Ma come mai la fecondità delle donne italiane non riesce a scostarsi dal livello di 1,4, che è del tutto insufficiente a rimpiazzare la popolazione italiana?
 
Un segnale di sofferenza è il fatto che il numero di figli desiderati è ampiamente superiore a due. C’è una situazione in cui si vorrebbe avere una famiglia più numerosa con un secondo figlio, in qualche caso con il terzo. Nei fatti ci si ferma al primogenito, raramente si arriva al secondo. Questo è un altro dei segnali di sofferenza che emergono.
 
Ma se si passa dalla diagnosi alla terapia?
 
I punti critici sono la difficoltà di conciliare maternità e lavoro, il costo dei figli, un sistema di servizi ancora inadeguato. Questo non vuol dire che non ci siano esperienze interessanti e che non si siano fatti passi avanti in qualche caso, ma certamente siamo ancora lontani dal rispondere ai bisogni che la nostra società esprime a questo riguardo.
 
Allora che fare?
 
Come emerge nel Rapporto-proposta, una volta identificati i punti deboli, si devono indicare quali sono gli interventi politici e le esperienze che vi possono porre rimedio: ad esempio in campo fiscale il quoziente familiare o le sue varianti, servizi più adeguati, interventi di welfare familiare specificamente mirati ai nuclei con figli e non genericamente alle situazioni di povertà.
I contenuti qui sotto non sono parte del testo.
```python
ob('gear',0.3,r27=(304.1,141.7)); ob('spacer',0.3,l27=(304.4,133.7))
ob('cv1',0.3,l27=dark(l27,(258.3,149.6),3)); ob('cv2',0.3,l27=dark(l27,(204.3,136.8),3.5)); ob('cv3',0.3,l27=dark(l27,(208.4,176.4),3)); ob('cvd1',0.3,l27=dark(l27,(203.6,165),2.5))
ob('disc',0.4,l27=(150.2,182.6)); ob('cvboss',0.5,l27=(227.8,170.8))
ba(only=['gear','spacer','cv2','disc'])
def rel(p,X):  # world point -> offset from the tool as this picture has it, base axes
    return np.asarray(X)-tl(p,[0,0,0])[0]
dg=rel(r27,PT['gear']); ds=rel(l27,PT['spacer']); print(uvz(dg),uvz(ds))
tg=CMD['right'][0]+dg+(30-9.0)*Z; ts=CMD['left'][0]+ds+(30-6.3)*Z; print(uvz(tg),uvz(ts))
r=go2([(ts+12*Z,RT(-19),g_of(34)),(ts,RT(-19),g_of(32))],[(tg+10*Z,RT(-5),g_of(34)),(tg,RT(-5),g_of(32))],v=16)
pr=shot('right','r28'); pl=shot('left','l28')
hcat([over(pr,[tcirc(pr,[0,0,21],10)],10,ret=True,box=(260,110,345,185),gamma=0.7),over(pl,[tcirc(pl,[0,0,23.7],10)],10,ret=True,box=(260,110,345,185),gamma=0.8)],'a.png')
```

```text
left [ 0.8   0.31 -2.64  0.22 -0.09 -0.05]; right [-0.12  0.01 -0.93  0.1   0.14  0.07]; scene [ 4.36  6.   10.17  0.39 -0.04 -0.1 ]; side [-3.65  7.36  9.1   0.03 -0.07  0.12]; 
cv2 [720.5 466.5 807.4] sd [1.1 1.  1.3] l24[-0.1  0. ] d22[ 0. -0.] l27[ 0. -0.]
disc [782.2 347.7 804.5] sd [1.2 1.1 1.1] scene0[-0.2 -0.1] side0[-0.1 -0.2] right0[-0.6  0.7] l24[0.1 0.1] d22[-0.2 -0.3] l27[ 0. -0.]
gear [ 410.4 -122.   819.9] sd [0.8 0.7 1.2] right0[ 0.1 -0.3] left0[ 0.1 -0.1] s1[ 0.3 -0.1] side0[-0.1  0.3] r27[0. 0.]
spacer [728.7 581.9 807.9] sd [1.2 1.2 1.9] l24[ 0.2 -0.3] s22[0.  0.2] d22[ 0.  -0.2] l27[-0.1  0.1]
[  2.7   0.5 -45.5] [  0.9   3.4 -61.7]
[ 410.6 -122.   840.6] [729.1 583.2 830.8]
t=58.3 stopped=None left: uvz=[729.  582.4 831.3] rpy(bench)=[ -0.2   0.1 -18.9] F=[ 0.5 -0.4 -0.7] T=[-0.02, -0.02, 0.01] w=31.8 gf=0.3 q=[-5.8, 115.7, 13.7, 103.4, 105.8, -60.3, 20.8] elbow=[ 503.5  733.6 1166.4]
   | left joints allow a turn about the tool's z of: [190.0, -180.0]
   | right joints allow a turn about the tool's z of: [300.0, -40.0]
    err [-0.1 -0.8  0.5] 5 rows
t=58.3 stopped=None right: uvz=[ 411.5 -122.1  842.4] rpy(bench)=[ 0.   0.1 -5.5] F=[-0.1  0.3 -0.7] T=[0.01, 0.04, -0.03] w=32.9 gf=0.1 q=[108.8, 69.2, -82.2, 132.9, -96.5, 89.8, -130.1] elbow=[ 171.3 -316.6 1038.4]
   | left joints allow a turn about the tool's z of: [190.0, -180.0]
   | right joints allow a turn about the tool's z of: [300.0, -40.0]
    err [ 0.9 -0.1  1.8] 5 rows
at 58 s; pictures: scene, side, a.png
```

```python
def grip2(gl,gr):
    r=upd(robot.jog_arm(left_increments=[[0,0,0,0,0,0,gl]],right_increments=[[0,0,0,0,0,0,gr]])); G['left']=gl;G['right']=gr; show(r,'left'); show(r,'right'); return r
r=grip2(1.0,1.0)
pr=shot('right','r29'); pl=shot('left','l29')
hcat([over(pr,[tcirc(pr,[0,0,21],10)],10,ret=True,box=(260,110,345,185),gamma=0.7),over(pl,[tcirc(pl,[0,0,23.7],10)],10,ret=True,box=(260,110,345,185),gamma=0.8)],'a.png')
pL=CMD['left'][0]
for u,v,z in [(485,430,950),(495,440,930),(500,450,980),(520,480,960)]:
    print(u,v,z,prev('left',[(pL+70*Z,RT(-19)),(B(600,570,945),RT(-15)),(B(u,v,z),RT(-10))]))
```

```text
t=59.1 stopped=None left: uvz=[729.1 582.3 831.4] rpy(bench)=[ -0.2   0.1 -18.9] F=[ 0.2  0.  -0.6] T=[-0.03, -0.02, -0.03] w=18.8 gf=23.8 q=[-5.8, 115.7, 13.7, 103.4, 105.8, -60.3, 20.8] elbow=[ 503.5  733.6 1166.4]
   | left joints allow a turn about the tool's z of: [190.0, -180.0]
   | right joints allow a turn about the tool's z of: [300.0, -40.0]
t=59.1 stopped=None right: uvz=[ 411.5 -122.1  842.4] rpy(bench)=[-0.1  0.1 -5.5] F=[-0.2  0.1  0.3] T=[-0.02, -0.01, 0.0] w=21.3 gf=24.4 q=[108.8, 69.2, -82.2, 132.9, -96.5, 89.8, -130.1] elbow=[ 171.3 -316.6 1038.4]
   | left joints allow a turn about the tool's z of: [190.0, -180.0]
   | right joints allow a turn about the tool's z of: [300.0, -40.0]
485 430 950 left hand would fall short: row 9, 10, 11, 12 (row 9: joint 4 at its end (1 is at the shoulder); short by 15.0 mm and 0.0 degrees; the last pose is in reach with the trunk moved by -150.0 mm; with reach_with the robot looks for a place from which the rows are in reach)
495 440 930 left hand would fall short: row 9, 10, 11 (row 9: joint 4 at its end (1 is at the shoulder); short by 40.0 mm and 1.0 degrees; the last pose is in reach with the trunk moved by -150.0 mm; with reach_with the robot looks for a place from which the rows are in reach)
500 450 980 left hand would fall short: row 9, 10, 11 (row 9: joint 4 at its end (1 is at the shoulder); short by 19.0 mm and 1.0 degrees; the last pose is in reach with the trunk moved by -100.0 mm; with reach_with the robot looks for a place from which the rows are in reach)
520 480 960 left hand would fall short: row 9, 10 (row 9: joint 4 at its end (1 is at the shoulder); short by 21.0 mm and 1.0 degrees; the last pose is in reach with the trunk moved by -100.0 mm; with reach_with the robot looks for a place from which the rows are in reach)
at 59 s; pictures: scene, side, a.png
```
L’intervento deve essere legato essenzialmente al contributo dato alla creazione del capitale umano.
 
Quindi qual è la richiesta fatta alla politica?
 
Si deve partire dalla considerazione che altri Paesi, come ad esempio la Francia, hanno comunque ottenuto dei risultati con degli interventi sostenibili. Quindi non si chiedono cose impossibili, si chiede di poter fare da noi ciò che viene fatto altrove. Si deve capire che l’investimento in capitale umano vale indipendentemente dalle posizioni politiche, è necessario se si vuole garantire la continuità al sistema Paese, è nell’interese di tutti. Si tratta, perciò, quindi di essere disposti a condividere i progetti di intervento in questo senso e anche i loro costi sociali.